New research out today from PwC reveals that Northern Europe and East Asia are the global hotspots for idea creation, with the UK behind much of the rest of Europe.  

The Global Economy Watch report compares idea intensity, which is the number of patents granted per million population, and finds that the UK is behind Belgium, Norway, Ireland, Switzerland and Finland, among others, and ranks only 19th in a list of the top 20 idea-intensive economies around the world. 

South Korea tops the list of the world’s most idea-intensive economies and is granted more patents per million people than anywhere else. Interestingly, idea intensity is concentrated in two geographical regions - Northern Europe and East Asia - and all of the Scandinavian countries other than Iceland make the top 20. 

Jonathan Gillham, Director, Economic Modelling and Econometrics at PwC, said:

“While it is striking to see the UK lagging behind many European nations in terms of idea intensity, it has actually climbed the global rankings between 2010 and 2017, going from 25th to 19th. In 2010, the UK averaged 224 patents granted per million population, increasing steadily to 311 patents granted per million population in 2017 - although this is still almost four times less than the amount granted to people in Sweden, for example.”

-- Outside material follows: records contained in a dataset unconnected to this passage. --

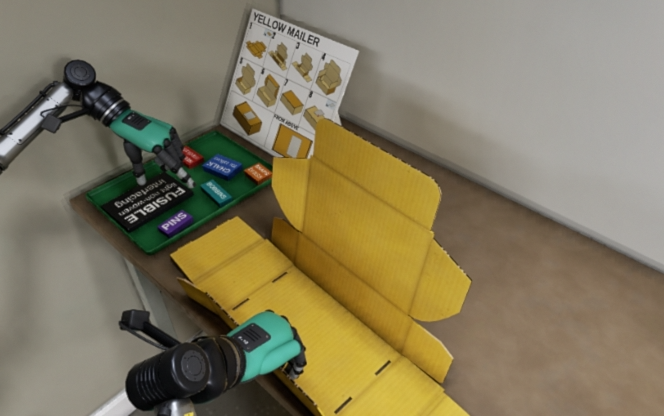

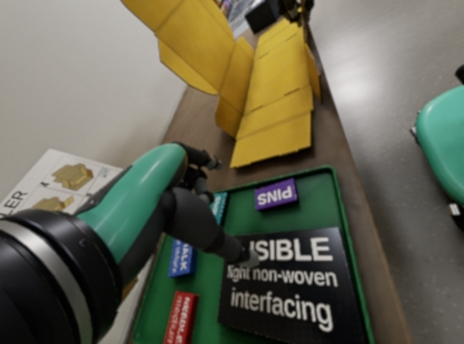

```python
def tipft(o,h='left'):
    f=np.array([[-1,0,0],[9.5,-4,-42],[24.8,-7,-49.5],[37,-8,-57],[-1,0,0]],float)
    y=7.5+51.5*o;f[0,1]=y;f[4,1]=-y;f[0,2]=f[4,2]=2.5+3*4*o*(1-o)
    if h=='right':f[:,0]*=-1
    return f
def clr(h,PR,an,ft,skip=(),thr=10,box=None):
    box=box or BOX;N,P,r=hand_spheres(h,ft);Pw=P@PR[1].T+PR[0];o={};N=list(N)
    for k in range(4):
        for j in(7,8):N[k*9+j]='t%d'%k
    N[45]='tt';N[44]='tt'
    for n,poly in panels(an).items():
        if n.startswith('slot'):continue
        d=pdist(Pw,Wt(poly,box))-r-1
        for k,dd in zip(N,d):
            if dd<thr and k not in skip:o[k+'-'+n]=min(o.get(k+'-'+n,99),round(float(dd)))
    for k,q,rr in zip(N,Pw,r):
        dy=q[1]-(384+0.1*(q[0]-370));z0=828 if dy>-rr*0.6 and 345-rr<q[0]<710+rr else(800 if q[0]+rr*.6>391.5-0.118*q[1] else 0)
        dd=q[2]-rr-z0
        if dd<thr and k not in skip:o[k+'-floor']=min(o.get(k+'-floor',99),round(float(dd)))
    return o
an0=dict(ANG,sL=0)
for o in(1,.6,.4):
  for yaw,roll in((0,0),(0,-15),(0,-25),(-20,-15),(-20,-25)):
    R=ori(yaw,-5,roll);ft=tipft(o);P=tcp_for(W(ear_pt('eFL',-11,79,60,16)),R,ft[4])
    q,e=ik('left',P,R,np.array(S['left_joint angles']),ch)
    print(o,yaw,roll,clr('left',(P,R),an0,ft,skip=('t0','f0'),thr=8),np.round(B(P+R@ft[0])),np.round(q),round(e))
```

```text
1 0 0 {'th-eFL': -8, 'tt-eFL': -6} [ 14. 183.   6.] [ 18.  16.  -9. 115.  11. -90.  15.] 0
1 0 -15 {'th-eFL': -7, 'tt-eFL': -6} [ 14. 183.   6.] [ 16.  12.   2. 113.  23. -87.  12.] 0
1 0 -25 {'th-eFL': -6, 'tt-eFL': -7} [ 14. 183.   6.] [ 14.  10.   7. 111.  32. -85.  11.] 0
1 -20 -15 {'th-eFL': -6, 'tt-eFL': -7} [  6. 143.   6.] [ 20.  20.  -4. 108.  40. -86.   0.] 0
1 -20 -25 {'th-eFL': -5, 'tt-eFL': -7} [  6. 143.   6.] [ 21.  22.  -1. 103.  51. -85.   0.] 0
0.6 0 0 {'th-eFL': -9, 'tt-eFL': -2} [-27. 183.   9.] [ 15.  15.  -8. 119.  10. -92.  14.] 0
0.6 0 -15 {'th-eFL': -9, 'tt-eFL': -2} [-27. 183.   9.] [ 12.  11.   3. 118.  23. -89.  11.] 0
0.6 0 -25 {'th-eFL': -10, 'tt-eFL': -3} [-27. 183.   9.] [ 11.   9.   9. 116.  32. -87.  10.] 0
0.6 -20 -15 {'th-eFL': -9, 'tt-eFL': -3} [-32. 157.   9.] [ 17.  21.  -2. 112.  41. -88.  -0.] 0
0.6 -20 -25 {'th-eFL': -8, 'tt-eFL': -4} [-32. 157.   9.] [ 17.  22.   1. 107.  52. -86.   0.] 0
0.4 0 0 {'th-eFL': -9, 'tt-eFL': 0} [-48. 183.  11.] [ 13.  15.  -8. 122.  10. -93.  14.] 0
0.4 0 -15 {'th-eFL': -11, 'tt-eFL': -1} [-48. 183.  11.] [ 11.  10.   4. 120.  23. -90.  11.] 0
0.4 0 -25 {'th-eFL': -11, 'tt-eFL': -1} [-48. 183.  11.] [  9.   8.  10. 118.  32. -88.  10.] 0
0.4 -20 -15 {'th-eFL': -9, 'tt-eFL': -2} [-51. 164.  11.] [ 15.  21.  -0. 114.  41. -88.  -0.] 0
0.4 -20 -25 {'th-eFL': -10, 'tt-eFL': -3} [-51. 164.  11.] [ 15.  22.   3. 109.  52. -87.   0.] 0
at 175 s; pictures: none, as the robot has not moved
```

A key reason why Scandinavian and East Asian countries have outperformed their peers is because they focus on a small number of patent technology areas, which has allowed them to develop specialist capabilities. For example, around 10% of Nordic ideas were focused on environmental technologies in 2017. This focus is likely to have been encouraged by the fact that they are geographically well placed to benefit from renewable technologies (especially wind and hydropower) and have all set ambitious targets for emissions reduction.

In South Korea, Japan and China (which rank 1st, 4th and 20th respectively in the list of top idea intensive economies) there is also evidence of specialisation, with three sectors prevailing across the region: computer technology, electrical machinery and digital communication technologies. Growth in the number of patents in these sectors in these three economies has risen rapidly since 2010, averaging 11% a year, compared with 8% in the US. In 2017, China had more patents granted in computer technologies alone (28,700) than the total number of patents granted to Canada, Australia and Spain combined.

In terms of absolute number of patents granted, the UK ranks 8th and is behind both France and Germany. However, in the period 2010-17, the UK's annual growth in patents granted (5.6%) outpaced both France (4.1%) and Germany (4.6%), suggesting that it is closing the gap.

With respect to how the UK and other economies can raise their idea intensity, the report notes that  higher spending on research and development (R&D) is one potential policy. PwC found a strong positive correlation between economies that spend a lot on R&D and those that create a wealth of ideas, with around 70% of a change in a country’s idea intensity owing to a rise in R&D spending.

Jonathan Gillham added:

“The focus on ideas is good news for the global economy. Ideas lead to the creation of businesses, which generate innovative products and services to sell. The best ideas strengthen competition, increase productivity and ultimately raise living standards, therefore it’s important that governments offer incentives to help develop ideas into revenue-generating reality and ensure continued and consistent spending on R&D.”